Paper No. 8
Presentation Time: 9:00 AM-6:00 PM
THE IMPORTANCE OF CHARACTER CHOICE IN QUANTIFYING MORPHOLOGY IN EARLY PALEOZOIC CAMERATE CRINOIDS
The quantification of disparity, or morphological diversity, is highly dependent on the methodology used, particularly the choice of discrete characters. We examine how character choice influences disparity within early Paleozoic crinoids, specifically the subclass Camerata. We examined 200 crinoids (including ~70 camerates) and coded them using two different sets of characters. The first is a well-studied character set and the later was compiled for the Assembling the Echinoderm Tree of Life Project (AEToL) which consisted of seventy percent more characters including morphology from the tegmen and oral surface that was not included in the previous dataset. A morphospace was constructed using principal coordinate analysis and disparity was calculated throughout the Early Paleozoic. The resulting morphospaces from the two datasets were different in both the characters that defined the primary axes and particularly in the grouping of the orders within the camerates. While the earlier character set separated monobathrid and diplobathrid camerates based on the presence of an infrabasal circlet, the two groups heavily overlap in the AEToL dataset. This is in contrast to the two clades of inaduate crinoids that show distinctive morphologies beyond the presence or absence of an infrabasal circlet. Despite this difference, the primary structure of the morphospace was retained in terms of the relative distance between taxa.

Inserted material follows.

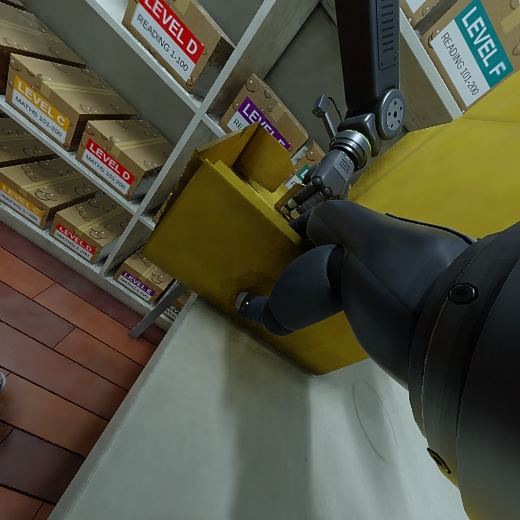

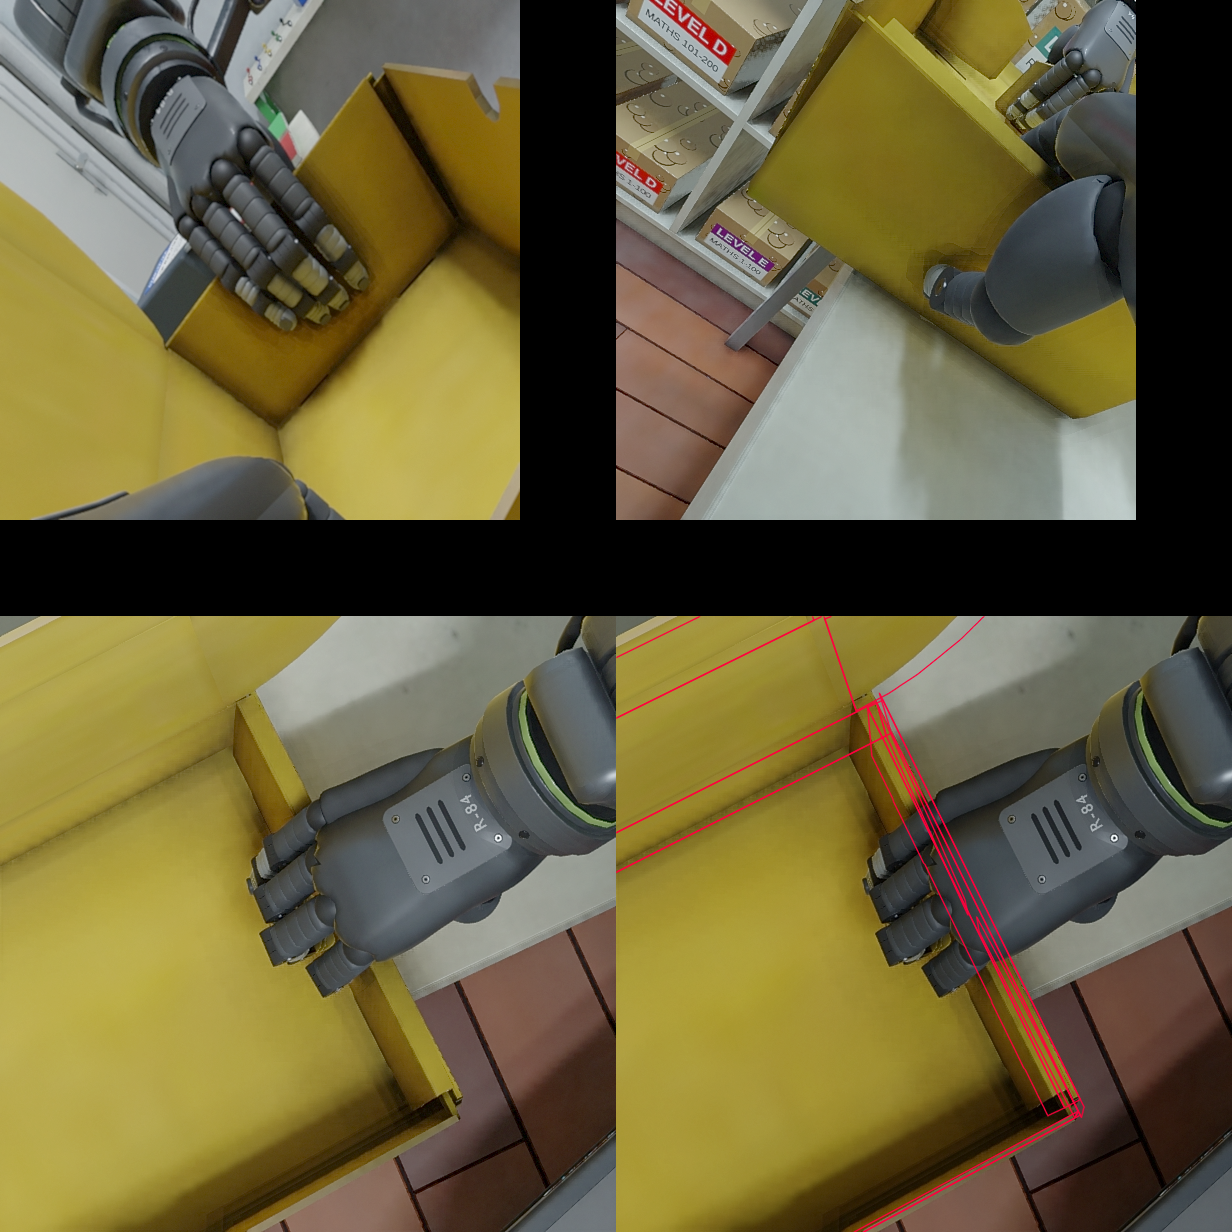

The general crinoid disparity pattern for the AEToL dataset is very similar to the previous study, especially within the Ordovician. In the Silurian, there are significant differences in disparity between the two datasets, with the AEToL dataset lacking a morphological recovery following the Late Ordovician mass extinction. Inaduates expand morphologically following this event, but the new dataset shows an overall decrease in disparity throughout the Early Silurian, which is largely caused by a contraction in the diversity of morphologies seen within the camerates.